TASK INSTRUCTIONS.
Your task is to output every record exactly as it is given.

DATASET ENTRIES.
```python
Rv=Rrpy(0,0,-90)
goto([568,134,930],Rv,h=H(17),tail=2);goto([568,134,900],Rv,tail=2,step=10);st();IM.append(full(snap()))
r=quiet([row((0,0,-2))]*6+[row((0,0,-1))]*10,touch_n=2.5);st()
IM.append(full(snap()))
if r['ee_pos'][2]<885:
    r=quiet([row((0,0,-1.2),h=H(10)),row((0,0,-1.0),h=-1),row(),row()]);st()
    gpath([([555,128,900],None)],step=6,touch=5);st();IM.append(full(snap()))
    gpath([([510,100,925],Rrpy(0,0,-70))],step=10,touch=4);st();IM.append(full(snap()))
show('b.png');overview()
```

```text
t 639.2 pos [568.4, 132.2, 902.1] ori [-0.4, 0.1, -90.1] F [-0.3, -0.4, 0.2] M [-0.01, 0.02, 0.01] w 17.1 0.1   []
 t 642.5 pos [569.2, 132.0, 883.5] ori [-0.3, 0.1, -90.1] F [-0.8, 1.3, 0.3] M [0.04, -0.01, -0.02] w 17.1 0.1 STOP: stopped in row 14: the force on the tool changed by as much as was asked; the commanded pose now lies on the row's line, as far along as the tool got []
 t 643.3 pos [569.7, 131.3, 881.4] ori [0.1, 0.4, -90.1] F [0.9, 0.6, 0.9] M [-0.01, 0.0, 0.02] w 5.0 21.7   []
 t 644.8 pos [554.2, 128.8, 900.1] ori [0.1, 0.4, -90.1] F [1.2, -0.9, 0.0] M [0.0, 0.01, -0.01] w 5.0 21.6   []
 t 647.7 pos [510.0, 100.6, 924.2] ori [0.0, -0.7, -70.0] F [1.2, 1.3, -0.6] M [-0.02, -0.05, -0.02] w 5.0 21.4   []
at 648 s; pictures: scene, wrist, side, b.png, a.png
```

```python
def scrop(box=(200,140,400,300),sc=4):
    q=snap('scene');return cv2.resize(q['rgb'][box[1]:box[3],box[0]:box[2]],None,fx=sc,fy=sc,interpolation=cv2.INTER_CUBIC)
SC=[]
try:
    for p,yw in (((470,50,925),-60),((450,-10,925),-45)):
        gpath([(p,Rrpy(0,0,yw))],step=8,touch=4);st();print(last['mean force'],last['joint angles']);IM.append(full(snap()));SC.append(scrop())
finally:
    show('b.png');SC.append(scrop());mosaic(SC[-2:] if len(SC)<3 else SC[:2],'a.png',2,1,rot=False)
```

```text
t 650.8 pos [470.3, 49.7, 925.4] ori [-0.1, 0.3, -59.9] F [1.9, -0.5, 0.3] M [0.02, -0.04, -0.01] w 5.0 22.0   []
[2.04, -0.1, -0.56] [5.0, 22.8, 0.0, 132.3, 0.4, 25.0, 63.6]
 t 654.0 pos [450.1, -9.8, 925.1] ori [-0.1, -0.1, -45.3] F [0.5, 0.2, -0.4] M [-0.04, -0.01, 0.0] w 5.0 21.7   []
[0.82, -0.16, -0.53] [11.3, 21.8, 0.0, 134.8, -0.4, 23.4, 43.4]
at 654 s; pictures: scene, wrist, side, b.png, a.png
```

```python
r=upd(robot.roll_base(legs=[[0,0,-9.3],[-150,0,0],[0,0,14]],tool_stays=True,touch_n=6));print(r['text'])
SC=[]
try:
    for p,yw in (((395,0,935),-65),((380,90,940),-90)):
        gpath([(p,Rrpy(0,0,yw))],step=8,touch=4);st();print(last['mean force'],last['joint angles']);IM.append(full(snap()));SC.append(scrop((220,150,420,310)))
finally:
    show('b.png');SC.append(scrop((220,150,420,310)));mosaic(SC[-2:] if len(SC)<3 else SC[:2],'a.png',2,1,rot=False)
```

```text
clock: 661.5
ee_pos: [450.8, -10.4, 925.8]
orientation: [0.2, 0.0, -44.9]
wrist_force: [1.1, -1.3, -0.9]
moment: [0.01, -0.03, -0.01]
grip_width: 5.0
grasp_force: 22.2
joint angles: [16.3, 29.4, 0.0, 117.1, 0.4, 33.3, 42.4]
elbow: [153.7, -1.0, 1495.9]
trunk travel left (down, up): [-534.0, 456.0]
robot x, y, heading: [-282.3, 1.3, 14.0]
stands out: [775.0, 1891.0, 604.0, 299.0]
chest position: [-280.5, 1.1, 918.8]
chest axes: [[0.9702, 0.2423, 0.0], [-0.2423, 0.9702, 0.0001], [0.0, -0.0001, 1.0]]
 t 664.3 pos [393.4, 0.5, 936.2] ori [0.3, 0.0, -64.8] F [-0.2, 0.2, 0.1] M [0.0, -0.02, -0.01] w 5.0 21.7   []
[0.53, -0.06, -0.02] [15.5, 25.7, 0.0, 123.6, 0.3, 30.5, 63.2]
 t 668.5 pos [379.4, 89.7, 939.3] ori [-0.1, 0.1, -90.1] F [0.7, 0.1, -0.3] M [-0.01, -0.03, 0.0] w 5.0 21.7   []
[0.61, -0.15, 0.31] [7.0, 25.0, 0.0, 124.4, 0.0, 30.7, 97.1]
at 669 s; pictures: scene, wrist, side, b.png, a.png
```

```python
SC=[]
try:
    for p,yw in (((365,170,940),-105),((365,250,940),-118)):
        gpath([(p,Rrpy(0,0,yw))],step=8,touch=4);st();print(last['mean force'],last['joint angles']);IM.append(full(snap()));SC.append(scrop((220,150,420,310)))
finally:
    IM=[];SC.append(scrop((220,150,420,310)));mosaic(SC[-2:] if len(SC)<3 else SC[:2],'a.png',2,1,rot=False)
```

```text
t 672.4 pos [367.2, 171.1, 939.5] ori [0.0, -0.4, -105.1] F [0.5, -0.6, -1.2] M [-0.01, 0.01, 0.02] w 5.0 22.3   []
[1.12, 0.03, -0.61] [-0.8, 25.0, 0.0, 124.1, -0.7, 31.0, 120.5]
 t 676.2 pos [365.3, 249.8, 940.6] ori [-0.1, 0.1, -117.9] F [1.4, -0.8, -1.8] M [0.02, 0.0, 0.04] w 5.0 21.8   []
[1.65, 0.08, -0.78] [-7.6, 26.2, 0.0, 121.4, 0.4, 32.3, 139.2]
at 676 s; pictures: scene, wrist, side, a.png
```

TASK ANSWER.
```python
Rv=Rrpy(0,0,-90)
goto([568,134,930],Rv,h=H(17),tail=2);goto([568,134,900],Rv,tail=2,step=10);st();IM.append(full(snap()))
r=quiet([row((0,0,-2))]*6+[row((0,0,-1))]*10,touch_n=2.5);st()
IM.append(full(snap()))
if r['ee_pos'][2]<885:
    r=quiet([row((0,0,-1.2),h=H(10)),row((0,0,-1.0),h=-1),row(),row()]);st()
    gpath([([555,128,900],None)],step=6,touch=5);st();IM.append(full(snap()))
    gpath([([510,100,925],Rrpy(0,0,-70))],step=10,touch=4);st();IM.append(full(snap()))
show('b.png');overview()
```

```text
t 639.2 pos [568.4, 132.2, 902.1] ori [-0.4, 0.1, -90.1] F [-0.3, -0.4, 0.2] M [-0.01, 0.02, 0.01] w 17.1 0.1   []
 t 642.5 pos [569.2, 132.0, 883.5] ori [-0.3, 0.1, -90.1] F [-0.8, 1.3, 0.3] M [0.04, -0.01, -0.02] w 17.1 0.1 STOP: stopped in row 14: the force on the tool changed by as much as was asked; the commanded pose now lies on the row's line, as far along as the tool got []
 t 643.3 pos [569.7, 131.3, 881.4] ori [0.1, 0.4, -90.1] F [0.9, 0.6, 0.9] M [-0.01, 0.0, 0.02] w 5.0 21.7   []
 t 644.8 pos [554.2, 128.8, 900.1] ori [0.1, 0.4, -90.1] F [1.2, -0.9, 0.0] M [0.0, 0.01, -0.01] w 5.0 21.6   []
 t 647.7 pos [510.0, 100.6, 924.2] ori [0.0, -0.7, -70.0] F [1.2, 1.3, -0.6] M [-0.02, -0.05, -0.02] w 5.0 21.4   []
at 648 s; pictures: scene, wrist, side, b.png, a.png
```

```python
def scrop(box=(200,140,400,300),sc=4):
    q=snap('scene');return cv2.resize(q['rgb'][box[1]:box[3],box[0]:box[2]],None,fx=sc,fy=sc,interpolation=cv2.INTER_CUBIC)
SC=[]
try:
    for p,yw in (((470,50,925),-60),((450,-10,925),-45)):
        gpath([(p,Rrpy(0,0,yw))],step=8,touch=4);st();print(last['mean force'],last['joint angles']);IM.append(full(snap()));SC.append(scrop())
finally:
    show('b.png');SC.append(scrop());mosaic(SC[-2:] if len(SC)<3 else SC[:2],'a.png',2,1,rot=False)
```

```text
t 650.8 pos [470.3, 49.7, 925.4] ori [-0.1, 0.3, -59.9] F [1.9, -0.5, 0.3] M [0.02, -0.04, -0.01] w 5.0 22.0   []
[2.04, -0.1, -0.56] [5.0, 22.8, 0.0, 132.3, 0.4, 25.0, 63.6]
 t 654.0 pos [450.1, -9.8, 925.1] ori [-0.1, -0.1, -45.3] F [0.5, 0.2, -0.4] M [-0.04, -0.01, 0.0] w 5.0 21.7   []
[0.82, -0.16, -0.53] [11.3, 21.8, 0.0, 134.8, -0.4, 23.4, 43.4]
at 654 s; pictures: scene, wrist, side, b.png, a.png
```

```python
r=upd(robot.roll_base(legs=[[0,0,-9.3],[-150,0,0],[0,0,14]],tool_stays=True,touch_n=6));print(r['text'])
SC=[]
try:
    for p,yw in (((395,0,935),-65),((380,90,940),-90)):
        gpath([(p,Rrpy(0,0,yw))],step=8,touch=4);st();print(last['mean force'],last['joint angles']);IM.append(full(snap()));SC.append(scrop((220,150,420,310)))
finally:
    show('b.png');SC.append(scrop((220,150,420,310)));mosaic(SC[-2:] if len(SC)<3 else SC[:2],'a.png',2,1,rot=False)
```

```text
clock: 661.5
ee_pos: [450.8, -10.4, 925.8]
orientation: [0.2, 0.0, -44.9]
wrist_force: [1.1, -1.3, -0.9]
moment: [0.01, -0.03, -0.01]
grip_width: 5.0
grasp_force: 22.2
joint angles: [16.3, 29.4, 0.0, 117.1, 0.4, 33.3, 42.4]
elbow: [153.7, -1.0, 1495.9]
trunk travel left (down, up): [-534.0, 456.0]
robot x, y, heading: [-282.3, 1.3, 14.0]
stands out: [775.0, 1891.0, 604.0, 299.0]
chest position: [-280.5, 1.1, 918.8]
chest axes: [[0.9702, 0.2423, 0.0], [-0.2423, 0.9702, 0.0001], [0.0, -0.0001, 1.0]]
 t 664.3 pos [393.4, 0.5, 936.2] ori [0.3, 0.0, -64.8] F [-0.2, 0.2, 0.1] M [0.0, -0.02, -0.01] w 5.0 21.7   []
[0.53, -0.06, -0.02] [15.5, 25.7, 0.0, 123.6, 0.3, 30.5, 63.2]
 t 668.5 pos [379.4, 89.7, 939.3] ori [-0.1, 0.1, -90.1] F [0.7, 0.1, -0.3] M [-0.01, -0.03, 0.0] w 5.0 21.7   []
[0.61, -0.15, 0.31] [7.0, 25.0, 0.0, 124.4, 0.0, 30.7, 97.1]
at 669 s; pictures: scene, wrist, side, b.png, a.png
```

```python
SC=[]
try:
    for p,yw in (((365,170,940),-105),((365,250,940),-118)):
        gpath([(p,Rrpy(0,0,yw))],step=8,touch=4);st();print(last['mean force'],last['joint angles']);IM.append(full(snap()));SC.append(scrop((220,150,420,310)))
finally:
    IM=[];SC.append(scrop((220,150,420,310)));mosaic(SC[-2:] if len(SC)<3 else SC[:2],'a.png',2,1,rot=False)
```

```text
t 672.4 pos [367.2, 171.1, 939.5] ori [0.0, -0.4, -105.1] F [0.5, -0.6, -1.2] M [-0.01, 0.01, 0.02] w 5.0 22.3   []
[1.12, 0.03, -0.61] [-0.8, 25.0, 0.0, 124.1, -0.7, 31.0, 120.5]
 t 676.2 pos [365.3, 249.8, 940.6] ori [-0.1, 0.1, -117.9] F [1.4, -0.8, -1.8] M [0.02, 0.0, 0.04] w 5.0 21.8   []
[1.65, 0.08, -0.78] [-7.6, 26.2, 0.0, 121.4, 0.4, 32.3, 139.2]
at 676 s; pictures: scene, wrist, side, a.png
```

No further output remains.